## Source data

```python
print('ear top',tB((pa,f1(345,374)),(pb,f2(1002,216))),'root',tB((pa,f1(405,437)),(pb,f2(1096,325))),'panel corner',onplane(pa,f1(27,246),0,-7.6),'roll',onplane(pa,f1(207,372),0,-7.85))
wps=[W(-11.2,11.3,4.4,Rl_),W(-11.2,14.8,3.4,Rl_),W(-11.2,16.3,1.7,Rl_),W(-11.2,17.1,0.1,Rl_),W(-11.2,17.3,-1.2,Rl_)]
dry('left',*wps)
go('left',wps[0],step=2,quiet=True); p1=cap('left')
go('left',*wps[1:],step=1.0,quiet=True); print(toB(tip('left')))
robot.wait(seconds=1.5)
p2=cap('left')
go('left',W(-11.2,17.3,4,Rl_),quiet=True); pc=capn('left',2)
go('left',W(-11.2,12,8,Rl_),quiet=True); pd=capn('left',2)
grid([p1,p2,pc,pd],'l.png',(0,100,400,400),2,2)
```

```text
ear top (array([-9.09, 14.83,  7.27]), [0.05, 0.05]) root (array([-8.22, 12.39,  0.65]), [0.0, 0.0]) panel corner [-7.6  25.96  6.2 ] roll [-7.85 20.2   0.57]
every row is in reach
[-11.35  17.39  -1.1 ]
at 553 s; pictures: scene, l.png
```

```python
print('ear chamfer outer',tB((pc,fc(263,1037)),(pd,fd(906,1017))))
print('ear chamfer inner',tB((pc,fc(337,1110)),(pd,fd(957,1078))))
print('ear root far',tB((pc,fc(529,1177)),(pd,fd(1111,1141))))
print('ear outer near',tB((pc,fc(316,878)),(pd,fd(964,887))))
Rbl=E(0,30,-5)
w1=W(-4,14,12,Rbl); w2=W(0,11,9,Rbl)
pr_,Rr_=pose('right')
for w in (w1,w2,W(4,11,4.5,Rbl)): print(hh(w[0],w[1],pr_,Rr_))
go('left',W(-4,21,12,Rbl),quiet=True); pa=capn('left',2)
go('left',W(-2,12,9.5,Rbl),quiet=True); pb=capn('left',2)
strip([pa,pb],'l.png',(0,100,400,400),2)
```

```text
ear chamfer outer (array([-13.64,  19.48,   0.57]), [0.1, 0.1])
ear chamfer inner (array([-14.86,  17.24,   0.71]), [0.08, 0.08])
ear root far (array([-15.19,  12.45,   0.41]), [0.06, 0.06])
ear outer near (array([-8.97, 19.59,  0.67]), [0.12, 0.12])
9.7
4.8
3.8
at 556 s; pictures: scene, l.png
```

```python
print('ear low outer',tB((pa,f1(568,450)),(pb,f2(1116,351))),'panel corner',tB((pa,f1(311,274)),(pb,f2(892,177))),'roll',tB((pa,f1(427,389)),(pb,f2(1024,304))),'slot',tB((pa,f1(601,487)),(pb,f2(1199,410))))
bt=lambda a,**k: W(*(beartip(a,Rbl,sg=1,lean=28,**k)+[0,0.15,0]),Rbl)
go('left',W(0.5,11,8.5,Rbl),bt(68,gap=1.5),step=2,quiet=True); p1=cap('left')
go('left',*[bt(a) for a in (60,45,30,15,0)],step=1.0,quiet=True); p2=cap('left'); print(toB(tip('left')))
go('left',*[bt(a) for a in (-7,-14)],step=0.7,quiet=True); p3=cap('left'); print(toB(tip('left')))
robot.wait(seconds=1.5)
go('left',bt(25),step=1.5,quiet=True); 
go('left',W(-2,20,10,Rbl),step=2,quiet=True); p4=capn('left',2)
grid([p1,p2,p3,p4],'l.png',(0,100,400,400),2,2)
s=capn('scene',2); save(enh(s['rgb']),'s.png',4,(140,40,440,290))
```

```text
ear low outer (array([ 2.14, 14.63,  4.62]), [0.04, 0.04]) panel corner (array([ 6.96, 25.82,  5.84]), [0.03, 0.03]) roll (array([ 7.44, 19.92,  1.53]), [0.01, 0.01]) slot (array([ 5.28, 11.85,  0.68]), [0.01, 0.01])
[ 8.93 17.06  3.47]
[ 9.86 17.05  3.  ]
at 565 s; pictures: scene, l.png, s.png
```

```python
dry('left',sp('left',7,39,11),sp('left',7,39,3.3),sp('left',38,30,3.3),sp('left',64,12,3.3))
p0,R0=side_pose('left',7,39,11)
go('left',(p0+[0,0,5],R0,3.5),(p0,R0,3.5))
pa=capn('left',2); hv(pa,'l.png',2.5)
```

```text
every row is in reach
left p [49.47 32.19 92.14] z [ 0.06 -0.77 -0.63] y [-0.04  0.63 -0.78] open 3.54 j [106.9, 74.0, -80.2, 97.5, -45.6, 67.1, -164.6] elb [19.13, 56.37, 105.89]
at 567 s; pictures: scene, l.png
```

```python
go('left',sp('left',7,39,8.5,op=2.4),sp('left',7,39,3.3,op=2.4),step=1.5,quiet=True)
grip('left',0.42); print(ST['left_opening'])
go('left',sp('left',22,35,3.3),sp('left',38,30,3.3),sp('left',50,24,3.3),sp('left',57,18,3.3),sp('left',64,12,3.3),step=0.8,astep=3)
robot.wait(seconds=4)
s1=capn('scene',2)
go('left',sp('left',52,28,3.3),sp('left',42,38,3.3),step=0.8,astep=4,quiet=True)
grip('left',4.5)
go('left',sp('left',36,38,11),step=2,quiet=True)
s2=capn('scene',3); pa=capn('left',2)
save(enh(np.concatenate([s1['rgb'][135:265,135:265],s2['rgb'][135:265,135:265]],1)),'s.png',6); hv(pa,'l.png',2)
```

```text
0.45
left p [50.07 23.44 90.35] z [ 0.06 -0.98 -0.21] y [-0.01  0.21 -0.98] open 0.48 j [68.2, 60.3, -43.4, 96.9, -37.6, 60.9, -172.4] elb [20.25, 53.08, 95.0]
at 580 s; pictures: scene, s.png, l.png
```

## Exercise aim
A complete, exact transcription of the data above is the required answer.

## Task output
```python
print('ear top',tB((pa,f1(345,374)),(pb,f2(1002,216))),'root',tB((pa,f1(405,437)),(pb,f2(1096,325))),'panel corner',onplane(pa,f1(27,246),0,-7.6),'roll',onplane(pa,f1(207,372),0,-7.85))
wps=[W(-11.2,11.3,4.4,Rl_),W(-11.2,14.8,3.4,Rl_),W(-11.2,16.3,1.7,Rl_),W(-11.2,17.1,0.1,Rl_),W(-11.2,17.3,-1.2,Rl_)]
dry('left',*wps)
go('left',wps[0],step=2,quiet=True); p1=cap('left')
go('left',*wps[1:],step=1.0,quiet=True); print(toB(tip('left')))
robot.wait(seconds=1.5)
p2=cap('left')
go('left',W(-11.2,17.3,4,Rl_),quiet=True); pc=capn('left',2)
go('left',W(-11.2,12,8,Rl_),quiet=True); pd=capn('left',2)
grid([p1,p2,pc,pd],'l.png',(0,100,400,400),2,2)
```

```text
ear top (array([-9.09, 14.83,  7.27]), [0.05, 0.05]) root (array([-8.22, 12.39,  0.65]), [0.0, 0.0]) panel corner [-7.6  25.96  6.2 ] roll [-7.85 20.2   0.57]
every row is in reach
[-11.35  17.39  -1.1 ]
at 553 s; pictures: scene, l.png
```

```python
print('ear chamfer outer',tB((pc,fc(263,1037)),(pd,fd(906,1017))))
print('ear chamfer inner',tB((pc,fc(337,1110)),(pd,fd(957,1078))))
print('ear root far',tB((pc,fc(529,1177)),(pd,fd(1111,1141))))
print('ear outer near',tB((pc,fc(316,878)),(pd,fd(964,887))))
Rbl=E(0,30,-5)
w1=W(-4,14,12,Rbl); w2=W(0,11,9,Rbl)
pr_,Rr_=pose('right')
for w in (w1,w2,W(4,11,4.5,Rbl)): print(hh(w[0],w[1],pr_,Rr_))
go('left',W(-4,21,12,Rbl),quiet=True); pa=capn('left',2)
go('left',W(-2,12,9.5,Rbl),quiet=True); pb=capn('left',2)
strip([pa,pb],'l.png',(0,100,400,400),2)
```

```text
ear chamfer outer (array([-13.64,  19.48,   0.57]), [0.1, 0.1])
ear chamfer inner (array([-14.86,  17.24,   0.71]), [0.08, 0.08])
ear root far (array([-15.19,  12.45,   0.41]), [0.06, 0.06])
ear outer near (array([-8.97, 19.59,  0.67]), [0.12, 0.12])
9.7
4.8
3.8
at 556 s; pictures: scene, l.png
```

```python
print('ear low outer',tB((pa,f1(568,450)),(pb,f2(1116,351))),'panel corner',tB((pa,f1(311,274)),(pb,f2(892,177))),'roll',tB((pa,f1(427,389)),(pb,f2(1024,304))),'slot',tB((pa,f1(601,487)),(pb,f2(1199,410))))
bt=lambda a,**k: W(*(beartip(a,Rbl,sg=1,lean=28,**k)+[0,0.15,0]),Rbl)
go('left',W(0.5,11,8.5,Rbl),bt(68,gap=1.5),step=2,quiet=True); p1=cap('left')
go('left',*[bt(a) for a in (60,45,30,15,0)],step=1.0,quiet=True); p2=cap('left'); print(toB(tip('left')))
go('left',*[bt(a) for a in (-7,-14)],step=0.7,quiet=True); p3=cap('left'); print(toB(tip('left')))
robot.wait(seconds=1.5)
go('left',bt(25),step=1.5,quiet=True); 
go('left',W(-2,20,10,Rbl),step=2,quiet=True); p4=capn('left',2)
grid([p1,p2,p3,p4],'l.png',(0,100,400,400),2,2)
s=capn('scene',2); save(enh(s['rgb']),'s.png',4,(140,40,440,290))
```

```text
ear low outer (array([ 2.14, 14.63,  4.62]), [0.04, 0.04]) panel corner (array([ 6.96, 25.82,  5.84]), [0.03, 0.03]) roll (array([ 7.44, 19.92,  1.53]), [0.01, 0.01]) slot (array([ 5.28, 11.85,  0.68]), [0.01, 0.01])
[ 8.93 17.06  3.47]
[ 9.86 17.05  3.  ]
at 565 s; pictures: scene, l.png, s.png
```

```python
dry('left',sp('left',7,39,11),sp('left',7,39,3.3),sp('left',38,30,3.3),sp('left',64,12,3.3))
p0,R0=side_pose('left',7,39,11)
go('left',(p0+[0,0,5],R0,3.5),(p0,R0,3.5))
pa=capn('left',2); hv(pa,'l.png',2.5)
```

```text
every row is in reach
left p [49.47 32.19 92.14] z [ 0.06 -0.77 -0.63] y [-0.04  0.63 -0.78] open 3.54 j [106.9, 74.0, -80.2, 97.5, -45.6, 67.1, -164.6] elb [19.13, 56.37, 105.89]
at 567 s; pictures: scene, l.png
```

```python
go('left',sp('left',7,39,8.5,op=2.4),sp('left',7,39,3.3,op=2.4),step=1.5,quiet=True)
grip('left',0.42); print(ST['left_opening'])
go('left',sp('left',22,35,3.3),sp('left',38,30,3.3),sp('left',50,24,3.3),sp('left',57,18,3.3),sp('left',64,12,3.3),step=0.8,astep=3)
robot.wait(seconds=4)
s1=capn('scene',2)
go('left',sp('left',52,28,3.3),sp('left',42,38,3.3),step=0.8,astep=4,quiet=True)
grip('left',4.5)
go('left',sp('left',36,38,11),step=2,quiet=True)
s2=capn('scene',3); pa=capn('left',2)
save(enh(np.concatenate([s1['rgb'][135:265,135:265],s2['rgb'][135:265,135:265]],1)),'s.png',6); hv(pa,'l.png',2)
```

```text
0.45
left p [50.07 23.44 90.35] z [ 0.06 -0.98 -0.21] y [-0.01  0.21 -0.98] open 0.48 j [68.2, 60.3, -43.4, 96.9, -37.6, 60.9, -172.4] elb [20.25, 53.08, 95.0]
at 580 s; pictures: scene, s.png, l.png
```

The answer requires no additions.